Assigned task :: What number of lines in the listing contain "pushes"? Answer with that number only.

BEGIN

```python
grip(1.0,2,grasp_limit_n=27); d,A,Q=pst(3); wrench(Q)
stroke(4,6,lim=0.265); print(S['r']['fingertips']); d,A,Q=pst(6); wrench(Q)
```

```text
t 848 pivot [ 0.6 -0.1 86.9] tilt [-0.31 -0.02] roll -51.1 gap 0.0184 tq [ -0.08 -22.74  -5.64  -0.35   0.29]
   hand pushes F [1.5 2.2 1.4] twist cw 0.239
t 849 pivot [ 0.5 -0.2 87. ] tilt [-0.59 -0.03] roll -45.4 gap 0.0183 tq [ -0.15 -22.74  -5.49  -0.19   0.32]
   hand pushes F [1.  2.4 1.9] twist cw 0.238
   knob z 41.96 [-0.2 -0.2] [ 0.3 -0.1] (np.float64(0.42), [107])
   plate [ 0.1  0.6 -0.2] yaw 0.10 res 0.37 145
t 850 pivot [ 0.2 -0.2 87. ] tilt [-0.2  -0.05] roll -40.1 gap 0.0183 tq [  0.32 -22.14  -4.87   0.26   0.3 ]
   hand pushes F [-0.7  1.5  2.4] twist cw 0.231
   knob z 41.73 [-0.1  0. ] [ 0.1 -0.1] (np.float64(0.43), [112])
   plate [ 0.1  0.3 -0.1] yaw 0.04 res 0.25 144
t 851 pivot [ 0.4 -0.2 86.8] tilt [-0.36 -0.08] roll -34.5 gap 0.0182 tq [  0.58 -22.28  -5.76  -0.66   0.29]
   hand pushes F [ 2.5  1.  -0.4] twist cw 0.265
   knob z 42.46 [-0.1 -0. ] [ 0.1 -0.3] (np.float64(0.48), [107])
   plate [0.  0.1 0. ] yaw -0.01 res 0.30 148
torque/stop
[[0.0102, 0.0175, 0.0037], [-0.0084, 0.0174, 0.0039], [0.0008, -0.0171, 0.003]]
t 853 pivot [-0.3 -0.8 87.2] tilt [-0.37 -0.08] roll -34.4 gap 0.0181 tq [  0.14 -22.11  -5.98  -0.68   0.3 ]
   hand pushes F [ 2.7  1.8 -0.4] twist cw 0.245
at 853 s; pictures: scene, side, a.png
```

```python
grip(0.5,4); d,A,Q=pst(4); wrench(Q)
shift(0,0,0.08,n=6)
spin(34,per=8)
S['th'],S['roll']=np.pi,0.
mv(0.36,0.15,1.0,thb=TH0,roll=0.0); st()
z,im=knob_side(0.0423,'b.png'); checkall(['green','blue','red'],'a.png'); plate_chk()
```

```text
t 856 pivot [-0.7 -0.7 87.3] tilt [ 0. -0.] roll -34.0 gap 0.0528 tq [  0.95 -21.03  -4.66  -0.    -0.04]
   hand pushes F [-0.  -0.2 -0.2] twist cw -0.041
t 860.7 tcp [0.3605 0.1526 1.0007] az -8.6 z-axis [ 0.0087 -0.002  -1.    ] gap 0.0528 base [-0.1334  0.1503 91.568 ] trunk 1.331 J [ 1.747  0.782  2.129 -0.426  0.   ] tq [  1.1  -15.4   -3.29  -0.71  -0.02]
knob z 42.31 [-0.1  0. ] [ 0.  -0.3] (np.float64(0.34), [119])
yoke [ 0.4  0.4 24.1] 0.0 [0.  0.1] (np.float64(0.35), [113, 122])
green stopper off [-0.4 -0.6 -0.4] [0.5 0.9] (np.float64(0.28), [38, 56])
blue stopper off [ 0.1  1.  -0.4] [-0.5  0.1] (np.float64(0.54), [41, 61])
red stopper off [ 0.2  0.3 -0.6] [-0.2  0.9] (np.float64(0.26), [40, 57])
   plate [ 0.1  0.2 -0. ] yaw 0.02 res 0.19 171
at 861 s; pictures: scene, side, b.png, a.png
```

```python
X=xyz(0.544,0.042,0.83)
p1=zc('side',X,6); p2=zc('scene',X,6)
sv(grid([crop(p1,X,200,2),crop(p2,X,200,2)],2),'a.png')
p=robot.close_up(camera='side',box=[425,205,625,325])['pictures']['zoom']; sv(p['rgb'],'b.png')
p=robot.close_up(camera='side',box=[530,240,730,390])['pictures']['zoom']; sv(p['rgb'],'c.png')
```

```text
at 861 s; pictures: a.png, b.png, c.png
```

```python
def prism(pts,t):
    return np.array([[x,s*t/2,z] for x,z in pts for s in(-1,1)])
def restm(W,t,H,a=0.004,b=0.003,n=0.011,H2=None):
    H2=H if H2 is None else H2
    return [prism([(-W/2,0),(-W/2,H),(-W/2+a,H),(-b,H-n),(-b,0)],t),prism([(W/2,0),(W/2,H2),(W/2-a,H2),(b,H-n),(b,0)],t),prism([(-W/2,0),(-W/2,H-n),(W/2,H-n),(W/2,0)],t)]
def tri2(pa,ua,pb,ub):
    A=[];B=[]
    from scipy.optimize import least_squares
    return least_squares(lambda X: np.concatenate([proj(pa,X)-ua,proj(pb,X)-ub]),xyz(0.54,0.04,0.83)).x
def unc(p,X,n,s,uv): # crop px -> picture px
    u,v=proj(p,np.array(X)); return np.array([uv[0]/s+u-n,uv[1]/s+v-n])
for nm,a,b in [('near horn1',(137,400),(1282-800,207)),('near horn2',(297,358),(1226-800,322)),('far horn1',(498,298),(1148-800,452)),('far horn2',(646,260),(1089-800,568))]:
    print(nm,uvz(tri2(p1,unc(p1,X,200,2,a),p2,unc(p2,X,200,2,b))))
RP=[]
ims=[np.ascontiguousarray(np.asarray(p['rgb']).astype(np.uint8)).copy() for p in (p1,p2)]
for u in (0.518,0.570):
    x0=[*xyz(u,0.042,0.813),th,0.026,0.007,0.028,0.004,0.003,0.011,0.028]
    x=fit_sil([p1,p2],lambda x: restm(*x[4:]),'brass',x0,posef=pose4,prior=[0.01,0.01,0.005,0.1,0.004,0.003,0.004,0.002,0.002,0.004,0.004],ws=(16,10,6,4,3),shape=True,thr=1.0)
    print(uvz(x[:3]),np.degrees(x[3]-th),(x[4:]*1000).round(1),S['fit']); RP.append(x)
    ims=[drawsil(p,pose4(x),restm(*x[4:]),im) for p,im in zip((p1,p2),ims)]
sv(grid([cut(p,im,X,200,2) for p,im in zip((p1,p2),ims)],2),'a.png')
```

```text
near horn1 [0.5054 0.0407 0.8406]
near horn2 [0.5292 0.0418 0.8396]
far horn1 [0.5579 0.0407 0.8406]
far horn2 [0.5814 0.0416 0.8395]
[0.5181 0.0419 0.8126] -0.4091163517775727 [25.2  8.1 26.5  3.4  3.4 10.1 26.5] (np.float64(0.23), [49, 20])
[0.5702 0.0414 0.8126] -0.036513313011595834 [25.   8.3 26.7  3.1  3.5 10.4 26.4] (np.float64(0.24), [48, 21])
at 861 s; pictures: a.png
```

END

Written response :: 6